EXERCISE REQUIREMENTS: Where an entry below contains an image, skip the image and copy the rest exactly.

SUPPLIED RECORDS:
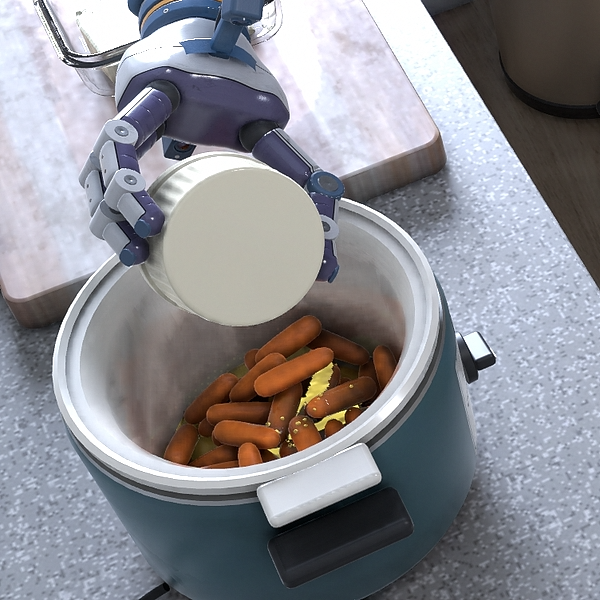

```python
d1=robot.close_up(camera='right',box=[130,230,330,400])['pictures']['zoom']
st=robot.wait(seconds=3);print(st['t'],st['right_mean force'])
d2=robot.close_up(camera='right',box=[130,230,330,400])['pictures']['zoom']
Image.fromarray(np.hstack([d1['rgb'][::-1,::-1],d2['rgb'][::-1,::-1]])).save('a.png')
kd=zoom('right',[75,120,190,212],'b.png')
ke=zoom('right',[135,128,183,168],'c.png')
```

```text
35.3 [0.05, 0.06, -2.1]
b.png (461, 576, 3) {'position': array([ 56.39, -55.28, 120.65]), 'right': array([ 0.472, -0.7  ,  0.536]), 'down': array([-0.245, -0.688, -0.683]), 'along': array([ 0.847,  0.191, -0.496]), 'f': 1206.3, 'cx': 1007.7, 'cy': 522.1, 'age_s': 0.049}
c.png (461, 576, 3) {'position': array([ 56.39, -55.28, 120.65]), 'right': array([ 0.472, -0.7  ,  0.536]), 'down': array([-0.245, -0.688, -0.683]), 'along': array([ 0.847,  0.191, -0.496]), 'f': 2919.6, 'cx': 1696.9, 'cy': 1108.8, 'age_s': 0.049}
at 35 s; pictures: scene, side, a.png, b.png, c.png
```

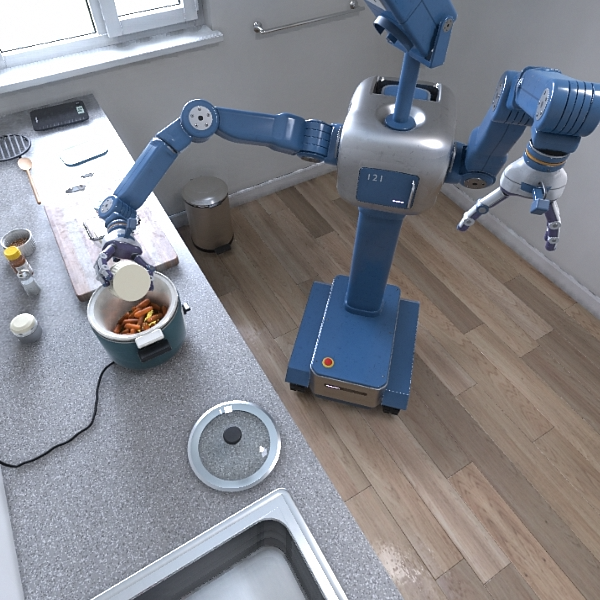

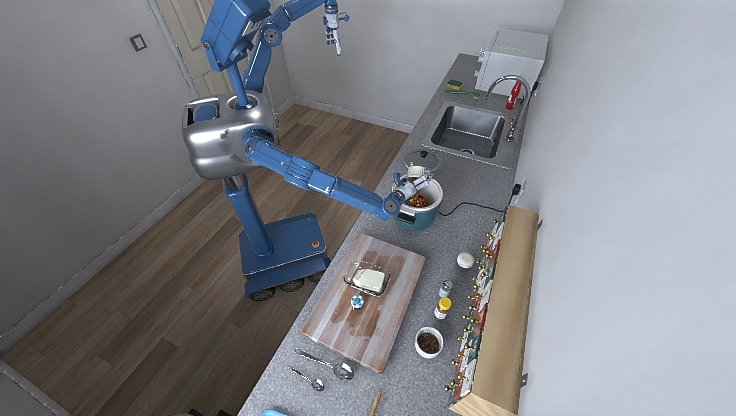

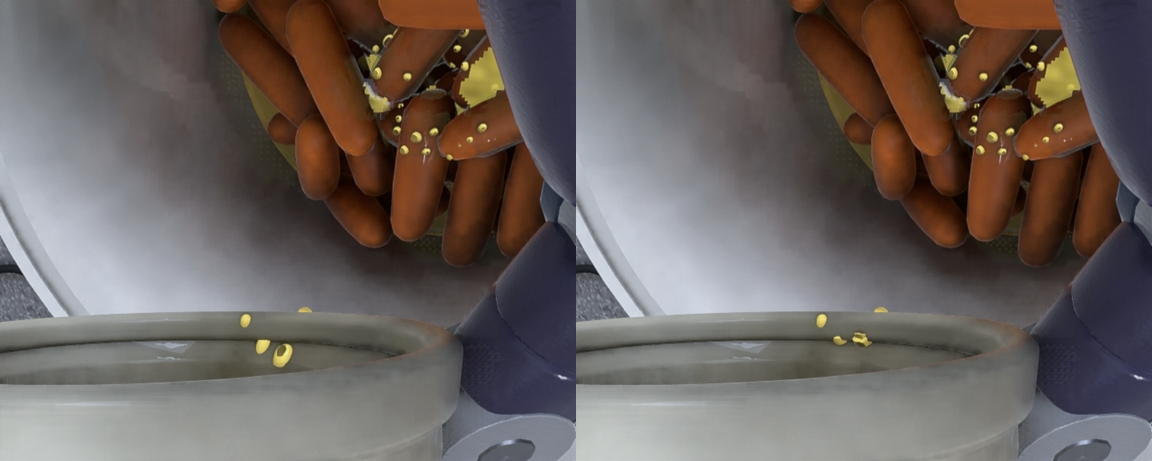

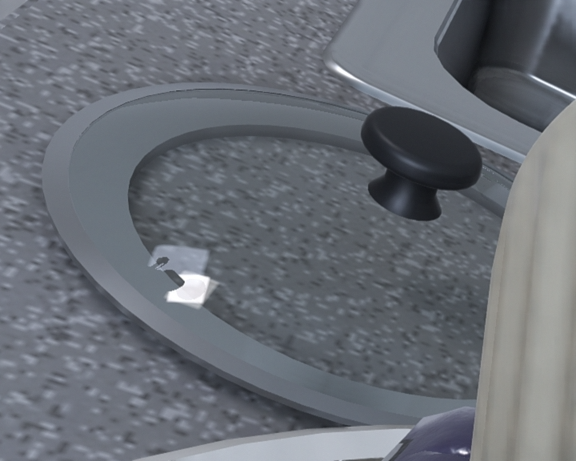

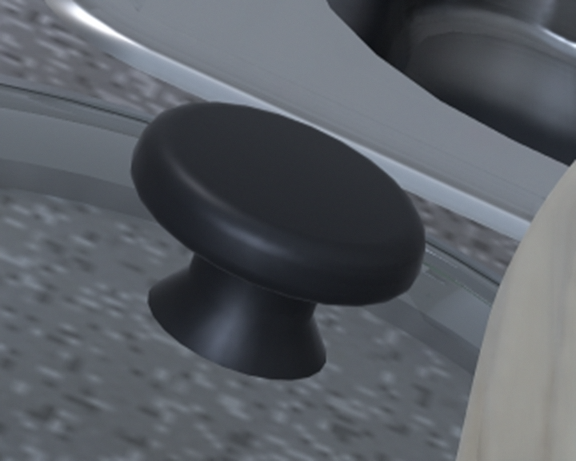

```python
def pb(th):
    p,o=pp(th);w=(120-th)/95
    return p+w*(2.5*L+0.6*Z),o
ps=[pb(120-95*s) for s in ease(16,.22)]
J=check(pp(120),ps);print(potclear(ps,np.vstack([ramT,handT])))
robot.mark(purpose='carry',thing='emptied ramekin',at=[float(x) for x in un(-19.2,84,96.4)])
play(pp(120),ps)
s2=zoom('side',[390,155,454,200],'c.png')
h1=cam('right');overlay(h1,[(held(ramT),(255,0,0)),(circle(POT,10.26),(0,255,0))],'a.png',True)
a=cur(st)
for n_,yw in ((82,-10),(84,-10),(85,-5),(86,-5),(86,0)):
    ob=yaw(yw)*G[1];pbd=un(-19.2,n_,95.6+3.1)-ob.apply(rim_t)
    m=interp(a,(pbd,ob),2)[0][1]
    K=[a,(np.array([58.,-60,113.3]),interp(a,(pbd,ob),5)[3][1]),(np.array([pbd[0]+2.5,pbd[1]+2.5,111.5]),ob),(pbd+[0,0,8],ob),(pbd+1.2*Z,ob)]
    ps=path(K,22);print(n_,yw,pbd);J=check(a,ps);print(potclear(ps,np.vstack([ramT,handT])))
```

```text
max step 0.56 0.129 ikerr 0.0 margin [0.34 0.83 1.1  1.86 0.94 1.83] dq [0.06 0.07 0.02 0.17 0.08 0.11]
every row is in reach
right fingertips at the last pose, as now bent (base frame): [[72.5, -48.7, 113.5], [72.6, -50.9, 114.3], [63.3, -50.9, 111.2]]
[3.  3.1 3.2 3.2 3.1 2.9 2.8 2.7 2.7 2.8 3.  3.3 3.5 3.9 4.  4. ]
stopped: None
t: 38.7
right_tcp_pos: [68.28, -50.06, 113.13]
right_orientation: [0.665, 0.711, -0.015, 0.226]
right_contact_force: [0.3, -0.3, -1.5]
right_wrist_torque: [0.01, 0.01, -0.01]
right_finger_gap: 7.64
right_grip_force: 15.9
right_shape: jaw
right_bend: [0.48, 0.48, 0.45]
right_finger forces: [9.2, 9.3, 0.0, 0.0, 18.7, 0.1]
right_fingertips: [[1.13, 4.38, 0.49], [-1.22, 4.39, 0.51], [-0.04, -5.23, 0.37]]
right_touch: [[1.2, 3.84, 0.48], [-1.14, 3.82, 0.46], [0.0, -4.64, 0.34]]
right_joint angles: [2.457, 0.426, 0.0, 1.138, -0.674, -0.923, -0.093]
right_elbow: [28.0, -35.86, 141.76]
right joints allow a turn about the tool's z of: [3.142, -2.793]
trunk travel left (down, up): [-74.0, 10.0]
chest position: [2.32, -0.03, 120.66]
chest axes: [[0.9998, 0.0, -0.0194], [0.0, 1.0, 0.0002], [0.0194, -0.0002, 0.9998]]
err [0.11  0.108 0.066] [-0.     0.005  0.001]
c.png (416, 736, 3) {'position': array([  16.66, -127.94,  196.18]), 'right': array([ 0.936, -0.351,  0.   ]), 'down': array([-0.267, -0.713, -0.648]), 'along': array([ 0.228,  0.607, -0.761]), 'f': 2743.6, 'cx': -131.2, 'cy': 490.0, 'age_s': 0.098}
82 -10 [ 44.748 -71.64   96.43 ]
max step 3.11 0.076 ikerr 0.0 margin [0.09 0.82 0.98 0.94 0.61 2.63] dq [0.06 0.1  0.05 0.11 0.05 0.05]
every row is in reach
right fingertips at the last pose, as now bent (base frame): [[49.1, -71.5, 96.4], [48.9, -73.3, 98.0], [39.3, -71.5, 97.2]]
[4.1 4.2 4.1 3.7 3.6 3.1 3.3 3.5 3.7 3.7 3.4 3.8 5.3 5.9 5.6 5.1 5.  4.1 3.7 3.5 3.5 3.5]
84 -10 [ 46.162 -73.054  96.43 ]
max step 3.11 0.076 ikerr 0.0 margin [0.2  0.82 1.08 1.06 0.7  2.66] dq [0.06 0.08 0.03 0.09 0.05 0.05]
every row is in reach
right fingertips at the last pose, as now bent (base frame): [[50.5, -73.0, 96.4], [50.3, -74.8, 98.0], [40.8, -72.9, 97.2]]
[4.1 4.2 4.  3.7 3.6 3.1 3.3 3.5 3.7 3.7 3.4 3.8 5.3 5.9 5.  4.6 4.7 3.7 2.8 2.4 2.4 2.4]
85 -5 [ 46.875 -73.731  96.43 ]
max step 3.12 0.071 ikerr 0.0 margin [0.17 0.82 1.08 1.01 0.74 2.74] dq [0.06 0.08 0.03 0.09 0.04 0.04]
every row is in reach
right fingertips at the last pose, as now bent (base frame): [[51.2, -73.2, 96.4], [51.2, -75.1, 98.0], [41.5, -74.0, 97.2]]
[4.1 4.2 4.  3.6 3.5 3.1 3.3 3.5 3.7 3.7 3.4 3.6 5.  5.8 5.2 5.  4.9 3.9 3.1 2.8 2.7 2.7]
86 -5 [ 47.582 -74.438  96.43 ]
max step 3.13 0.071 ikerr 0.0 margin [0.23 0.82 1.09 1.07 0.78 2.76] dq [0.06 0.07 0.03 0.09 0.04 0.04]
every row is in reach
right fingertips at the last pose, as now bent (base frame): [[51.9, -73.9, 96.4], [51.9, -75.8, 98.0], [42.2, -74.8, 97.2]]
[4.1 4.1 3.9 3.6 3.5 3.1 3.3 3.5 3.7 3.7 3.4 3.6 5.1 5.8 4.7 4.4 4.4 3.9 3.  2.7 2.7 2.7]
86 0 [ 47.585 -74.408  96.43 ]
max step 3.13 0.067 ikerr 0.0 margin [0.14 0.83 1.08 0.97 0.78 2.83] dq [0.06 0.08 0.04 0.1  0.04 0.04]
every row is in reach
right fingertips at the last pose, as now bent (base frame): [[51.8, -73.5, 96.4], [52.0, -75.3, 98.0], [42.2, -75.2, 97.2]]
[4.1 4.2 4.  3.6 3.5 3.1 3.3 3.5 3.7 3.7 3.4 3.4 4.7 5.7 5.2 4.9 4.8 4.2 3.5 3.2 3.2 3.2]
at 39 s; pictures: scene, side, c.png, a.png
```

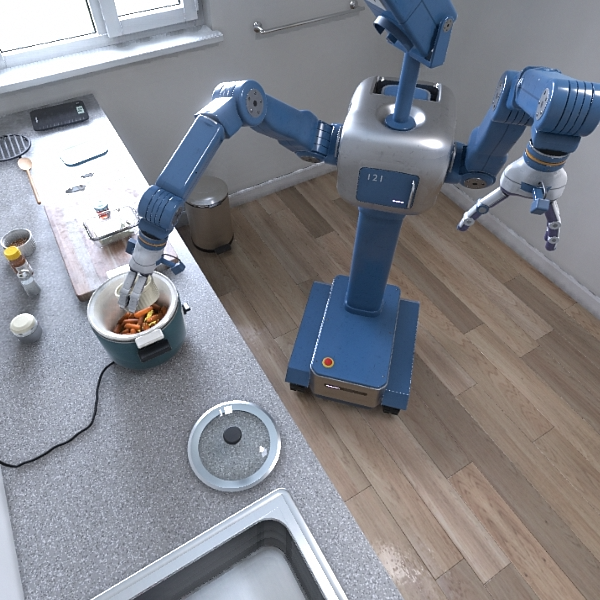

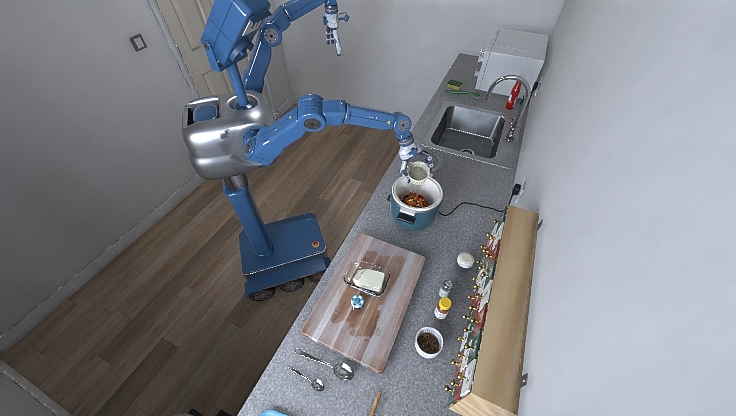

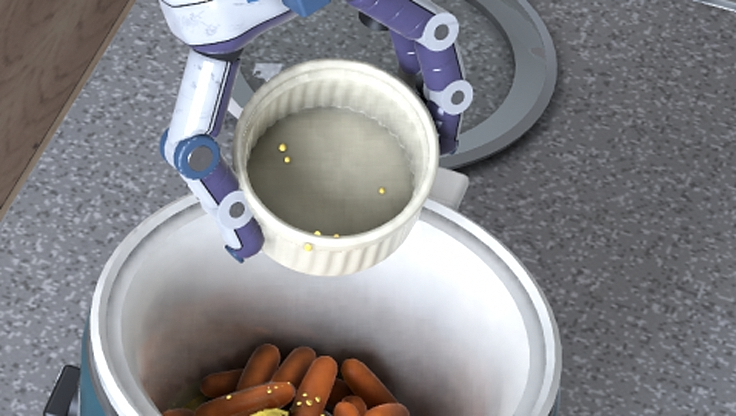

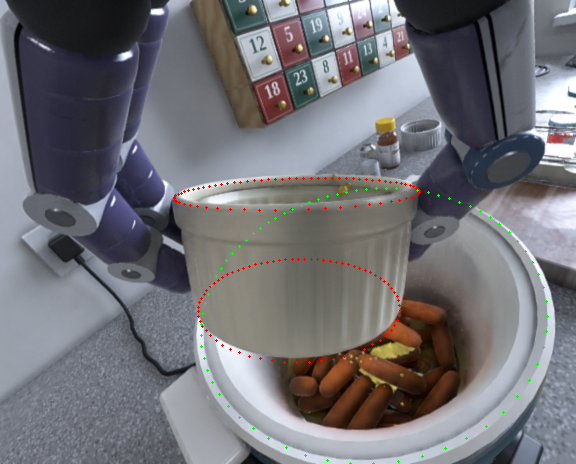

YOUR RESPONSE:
```python
d1=robot.close_up(camera='right',box=[130,230,330,400])['pictures']['zoom']
st=robot.wait(seconds=3);print(st['t'],st['right_mean force'])
d2=robot.close_up(camera='right',box=[130,230,330,400])['pictures']['zoom']
Image.fromarray(np.hstack([d1['rgb'][::-1,::-1],d2['rgb'][::-1,::-1]])).save('a.png')
kd=zoom('right',[75,120,190,212],'b.png')
ke=zoom('right',[135,128,183,168],'c.png')
```

```text
35.3 [0.05, 0.06, -2.1]
b.png (461, 576, 3) {'position': array([ 56.39, -55.28, 120.65]), 'right': array([ 0.472, -0.7  ,  0.536]), 'down': array([-0.245, -0.688, -0.683]), 'along': array([ 0.847,  0.191, -0.496]), 'f': 1206.3, 'cx': 1007.7, 'cy': 522.1, 'age_s': 0.049}
c.png (461, 576, 3) {'position': array([ 56.39, -55.28, 120.65]), 'right': array([ 0.472, -0.7  ,  0.536]), 'down': array([-0.245, -0.688, -0.683]), 'along': array([ 0.847,  0.191, -0.496]), 'f': 2919.6, 'cx': 1696.9, 'cy': 1108.8, 'age_s': 0.049}
at 35 s; pictures: scene, side, a.png, b.png, c.png
```






```python
def pb(th):
    p,o=pp(th);w=(120-th)/95
    return p+w*(2.5*L+0.6*Z),o
ps=[pb(120-95*s) for s in ease(16,.22)]
J=check(pp(120),ps);print(potclear(ps,np.vstack([ramT,handT])))
robot.mark(purpose='carry',thing='emptied ramekin',at=[float(x) for x in un(-19.2,84,96.4)])
play(pp(120),ps)
s2=zoom('side',[390,155,454,200],'c.png')
h1=cam('right');overlay(h1,[(held(ramT),(255,0,0)),(circle(POT,10.26),(0,255,0))],'a.png',True)
a=cur(st)
for n_,yw in ((82,-10),(84,-10),(85,-5),(86,-5),(86,0)):
    ob=yaw(yw)*G[1];pbd=un(-19.2,n_,95.6+3.1)-ob.apply(rim_t)
    m=interp(a,(pbd,ob),2)[0][1]
    K=[a,(np.array([58.,-60,113.3]),interp(a,(pbd,ob),5)[3][1]),(np.array([pbd[0]+2.5,pbd[1]+2.5,111.5]),ob),(pbd+[0,0,8],ob),(pbd+1.2*Z,ob)]
    ps=path(K,22);print(n_,yw,pbd);J=check(a,ps);print(potclear(ps,np.vstack([ramT,handT])))
```

```text
max step 0.56 0.129 ikerr 0.0 margin [0.34 0.83 1.1  1.86 0.94 1.83] dq [0.06 0.07 0.02 0.17 0.08 0.11]
every row is in reach
right fingertips at the last pose, as now bent (base frame): [[72.5, -48.7, 113.5], [72.6, -50.9, 114.3], [63.3, -50.9, 111.2]]
[3.  3.1 3.2 3.2 3.1 2.9 2.8 2.7 2.7 2.8 3.  3.3 3.5 3.9 4.  4. ]
stopped: None
t: 38.7
right_tcp_pos: [68.28, -50.06, 113.13]
right_orientation: [0.665, 0.711, -0.015, 0.226]
right_contact_force: [0.3, -0.3, -1.5]
right_wrist_torque: [0.01, 0.01, -0.01]
right_finger_gap: 7.64
right_grip_force: 15.9
right_shape: jaw
right_bend: [0.48, 0.48, 0.45]
right_finger forces: [9.2, 9.3, 0.0, 0.0, 18.7, 0.1]
right_fingertips: [[1.13, 4.38, 0.49], [-1.22, 4.39, 0.51], [-0.04, -5.23, 0.37]]
right_touch: [[1.2, 3.84, 0.48], [-1.14, 3.82, 0.46], [0.0, -4.64, 0.34]]
right_joint angles: [2.457, 0.426, 0.0, 1.138, -0.674, -0.923, -0.093]
right_elbow: [28.0, -35.86, 141.76]
right joints allow a turn about the tool's z of: [3.142, -2.793]
trunk travel left (down, up): [-74.0, 10.0]
chest position: [2.32, -0.03, 120.66]
chest axes: [[0.9998, 0.0, -0.0194], [0.0, 1.0, 0.0002], [0.0194, -0.0002, 0.9998]]
err [0.11  0.108 0.066] [-0.     0.005  0.001]
c.png (416, 736, 3) {'position': array([  16.66, -127.94,  196.18]), 'right': array([ 0.936, -0.351,  0.   ]), 'down': array([-0.267, -0.713, -0.648]), 'along': array([ 0.228,  0.607, -0.761]), 'f': 2743.6, 'cx': -131.2, 'cy': 490.0, 'age_s': 0.098}
82 -10 [ 44.748 -71.64   96.43 ]
max step 3.11 0.076 ikerr 0.0 margin [0.09 0.82 0.98 0.94 0.61 2.63] dq [0.06 0.1  0.05 0.11 0.05 0.05]
every row is in reach
right fingertips at the last pose, as now bent (base frame): [[49.1, -71.5, 96.4], [48.9, -73.3, 98.0], [39.3, -71.5, 97.2]]
[4.1 4.2 4.1 3.7 3.6 3.1 3.3 3.5 3.7 3.7 3.4 3.8 5.3 5.9 5.6 5.1 5.  4.1 3.7 3.5 3.5 3.5]
84 -10 [ 46.162 -73.054  96.43 ]
max step 3.11 0.076 ikerr 0.0 margin [0.2  0.82 1.08 1.06 0.7  2.66] dq [0.06 0.08 0.03 0.09 0.05 0.05]
every row is in reach
right fingertips at the last pose, as now bent (base frame): [[50.5, -73.0, 96.4], [50.3, -74.8, 98.0], [40.8, -72.9, 97.2]]
[4.1 4.2 4.  3.7 3.6 3.1 3.3 3.5 3.7 3.7 3.4 3.8 5.3 5.9 5.  4.6 4.7 3.7 2.8 2.4 2.4 2.4]
85 -5 [ 46.875 -73.731  96.43 ]
max step 3.12 0.071 ikerr 0.0 margin [0.17 0.82 1.08 1.01 0.74 2.74] dq [0.06 0.08 0.03 0.09 0.04 0.04]
every row is in reach
right fingertips at the last pose, as now bent (base frame): [[51.2, -73.2, 96.4], [51.2, -75.1, 98.0], [41.5, -74.0, 97.2]]
[4.1 4.2 4.  3.6 3.5 3.1 3.3 3.5 3.7 3.7 3.4 3.6 5.  5.8 5.2 5.  4.9 3.9 3.1 2.8 2.7 2.7]
86 -5 [ 47.582 -74.438  96.43 ]
max step 3.13 0.071 ikerr 0.0 margin [0.23 0.82 1.09 1.07 0.78 2.76] dq [0.06 0.07 0.03 0.09 0.04 0.04]
every row is in reach
right fingertips at the last pose, as now bent (base frame): [[51.9, -73.9, 96.4], [51.9, -75.8, 98.0], [42.2, -74.8, 97.2]]
[4.1 4.1 3.9 3.6 3.5 3.1 3.3 3.5 3.7 3.7 3.4 3.6 5.1 5.8 4.7 4.4 4.4 3.9 3.  2.7 2.7 2.7]
86 0 [ 47.585 -74.408  96.43 ]
max step 3.13 0.067 ikerr 0.0 margin [0.14 0.83 1.08 0.97 0.78 2.83] dq [0.06 0.08 0.04 0.1  0.04 0.04]
every row is in reach
right fingertips at the last pose, as now bent (base frame): [[51.8, -73.5, 96.4], [52.0, -75.3, 98.0], [42.2, -75.2, 97.2]]
[4.1 4.2 4.  3.6 3.5 3.1 3.3 3.5 3.7 3.7 3.4 3.4 4.7 5.7 5.2 4.9 4.8 4.2 3.5 3.2 3.2 3.2]
at 39 s; pictures: scene, side, c.png, a.png
```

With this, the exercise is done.